Ormskirk rose suddenly and approached an open window. It was a starless sight, temperately cool, with no air stirring. Below was a garden of some sort, and a flat roof which would be that of the stables, and beyond, abrupt as a painted scene, a black wall of houses stood against a steel-colored, vacant sky, reaching precisely to the middle of the vista. Only a solitary poplar, to the rear of the garden, qualified this sombre monotony of right angles. Ormskirk saw the world as an ugly mechanical drawing, fashioned for utility, meticulously outlined with a ruler. Yet there was a scent of growing things to nudge the senses.
“No, Alison was different. And Alison has been dead near twenty years. And God help me! I no longer regret even Alison. I should have been more truthful in talking with poor Harry Heleigh. But, as always, the temptation to be picturesque was irresistible. Besides, the truth is humiliating.

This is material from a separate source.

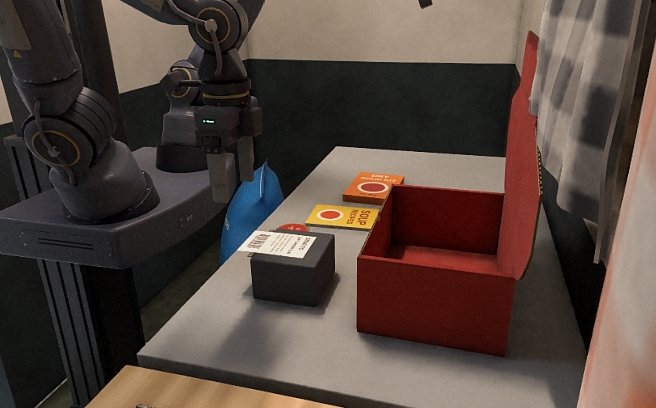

“The real tragedy of life is to learn that it is not really tragic. To learn that the world is gross, that it lacks nobility, that to considerate persons it must be in effect quite unimportant,–here are commonplaces, sweepings from the tub of the immaturest cynic. But to learn that you yourself were thoughtfully constructed in harmony with the world you were to live in, that you yourself are incapable of any great passion–eh, this is an athletic blow to human vanity. Well! I acknowledge it. My love for Alison Pleydell was the one sincere thing in my life. And it is dead. I do not think of her once a month. I do not regret her except when I am tipsy or bored or listening to music, and wish to fancy myself the picturesque victim of a flint-hearted world. Which is a romantic lie; I move like a man of card-board in a card-board world. Certain faculties and tastes and mannerisms I undoubtedly possess, but if I have any personality at all, I am not aware of it; I am a mechanism that eats and sleeps and clumsily perambulates a ball that spins around a larger ball that revolves about another, and so on, ad infinitum. Some day the mechanism will be broken. Or it will slowly wear out, perhaps. And then it will go to the dust-heap. And that will be the end of the great Duke of Ormskirk.

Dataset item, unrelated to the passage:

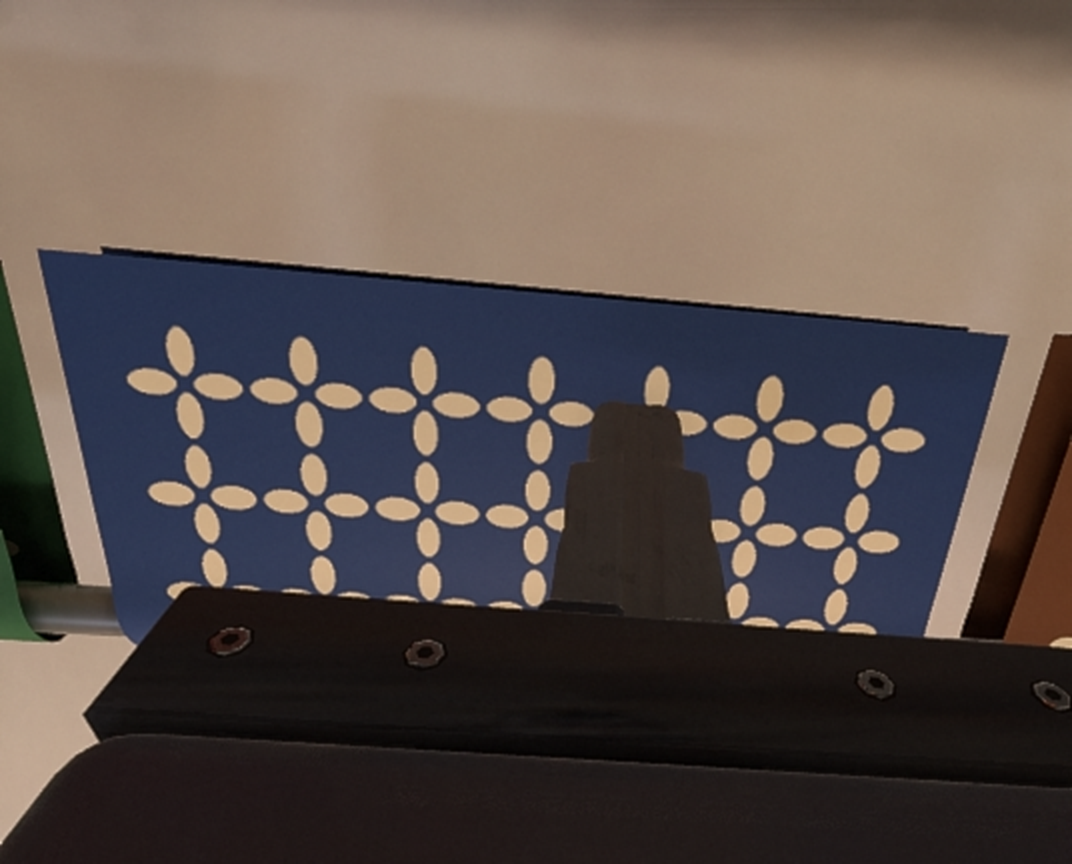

“John Bulmer did not think so. It is true that John Bulmer was a magnanimous fool,–Upon the other hand, John Bulmer would never have stared out of an ugly window at an uglier landscape and have talked yet uglier nonsense to it. He would have been off post-haste after the young person who is ‘beautiful as an angel and headstrong as a devil.’ And afterward he would have been very happy or else very miserable. I begin to think that John Bulmer was more sensible than the great Duke of Ormskirk. I would–I would that he were still alive.”
His Grace slapped one palm against his thigh with unwonted vigor. “Behold, what I am longing for! I am longing for John Bulmer.”
Presently he sounded the gong upon his desk. And presently he said: “My adorable Pawsey, the great Duke of Ormskirk is now going to pay his respects to George Guelph, King of Britain, France, and Ireland, defender of the faith. Duke of Brunswick and Lunenburg, and supreme head of the Anglican and Hibernian Church. And to-morrow Mr. John Bulmer will set forth upon a little journey into Poictesme. You will obligingly pack a valise. No, I shall not require you,–for John Bulmer was entirely capable of dressing and shaving himself. So kindly go to the devil, Pawsey, and stop staring at me.”
Later in the evening Pawsey, a thought mellowed by the ale of Dover, deplored with tears the instability of a nation whose pilots were addicted to tippling.